Even after he managed to get a win at his third-last start in a BM78 race at Werribee under former Singapore champion jockey Noel Callow (May 7, 2020), a decision was made to send him back to Singapore at the end of last year in a bid to reignite his potential.

Now five, the son of Lope De Vega is back to square one, though he has not quite come full circle as he is now trained by Daniel Meagher when all his 10 Kranji starts for four wins and three thirds came under the banner of the other Lim’s Stable conditioner, Steven Burridge.

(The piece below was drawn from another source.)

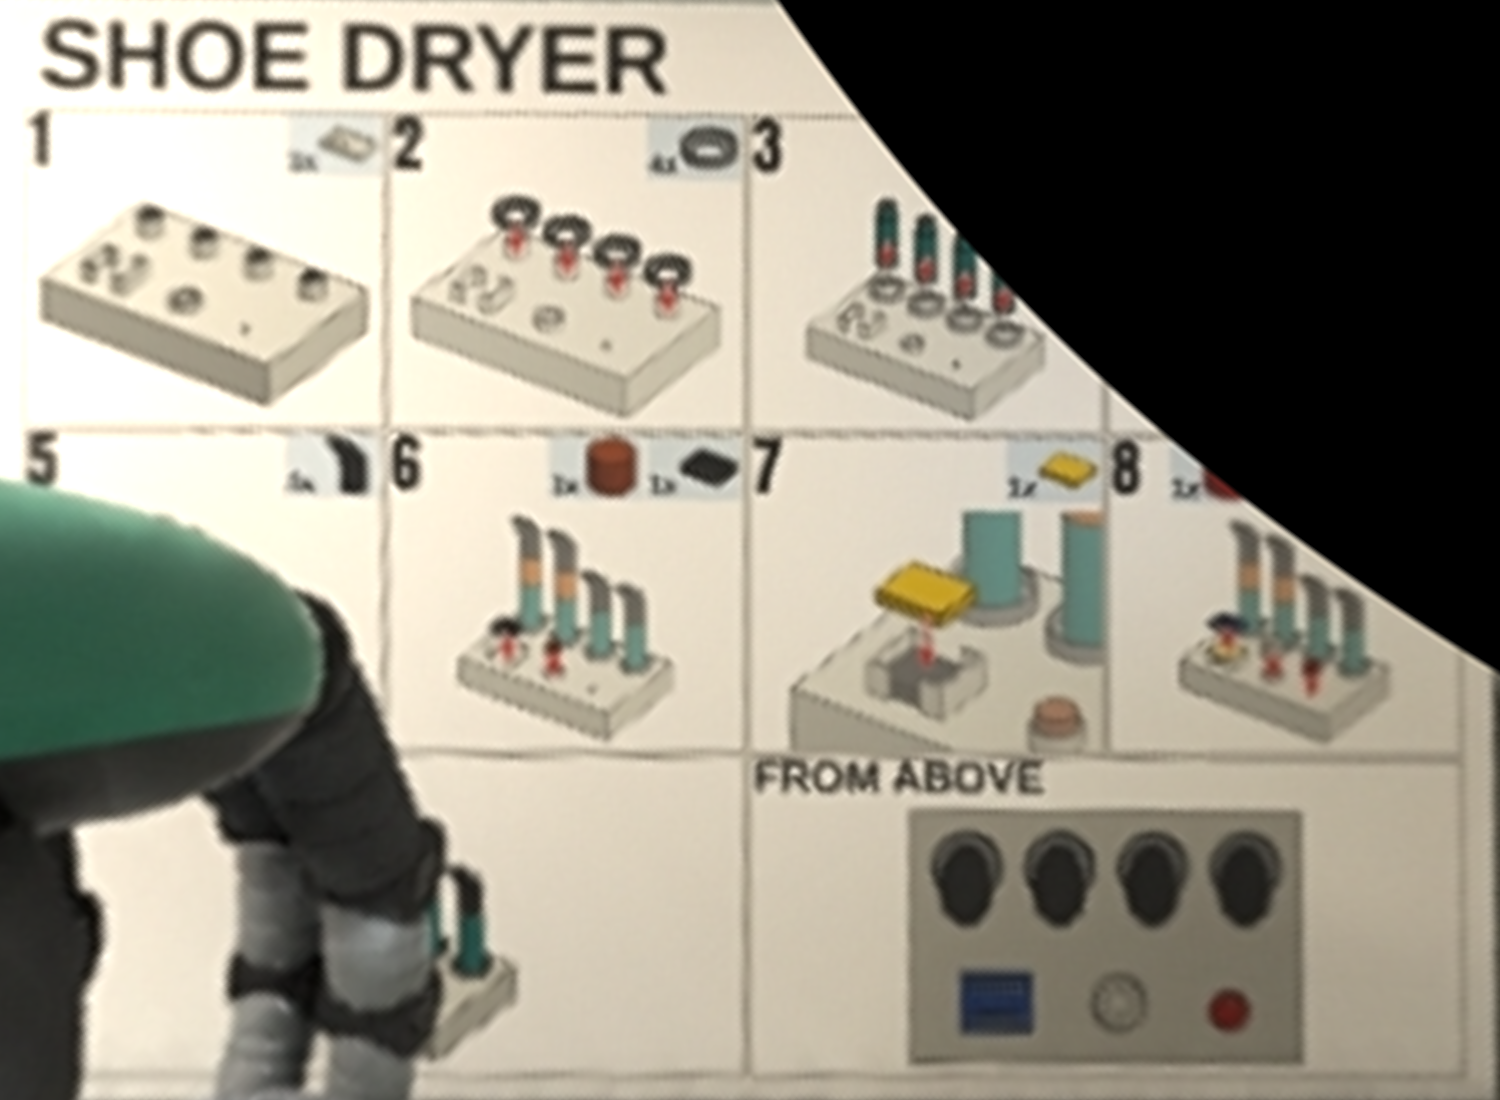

However, Lim’s Lightning (after the first half of his Australian stay with Murwillumbah trainer Matthew Dunn) was prepared at his Victorian stint by Meagher’s elder brother Chris in partnership with their father and ex-Kranji mentor John at their Mornington base.

Now it’s the youngest Meagher’s turn to take over, but as is the family’s style, Meagher said there wouldn’t be any cut corners with his new ward, who to him, was still a long way off a comeback race.

“He didn’t perform to the level we thought he would in Australia,” he said.

“He had four unplaced starts for Matthew Dunn, and we thought the Melbourne way of racing (anticlockwise), which is like up here (Kranji), would suit him better. He won one race with Callow but he then looked like he had had enough.

“Mr Lim (Siah Mong) is a massive supporter of Singapore racing, and together with (racing manager) Mick (Dittman), they decided to send him back here to a place where he was very successful before, and hopefully that’ll get him right again.

“At the moment, there is absolutely no rush to get him back racing. Like our usual style, we will be very patient with him.

“He’s travelled a fair bit – out of Singapore to Australia now back to Singapore – so he’s settled in well, even if it took a while to get him back into Singapore.

“He’s still not where we want him to be. His coat needs to change, he needs to body up a little.

“It’s been a while since he raced here, so we just gave him a soft trial this morning.”

Sporting a white hood and keeping a low head carriage, Lim’s Lightning travelled rather restrained at the back for Meagher’s B apprentice jockey Fahmi Rosman to finish a distant fourth to Desmond Koh’s newcomer Who Loves Bae (Noh Senari).

“Fahmi rides him every day and has done a good job with him. He will be our apprentice one day,” said Meagher.

“I put earmuffs on this morning as I just wanted him to have a good experience around the track, have a look around. I just told Fahmi to take his time and not put any pressure on the horse.

“At this stage, we’re just taking baby steps with him. Hopefully, he can one day return to the form that made him champion two-year-old here.”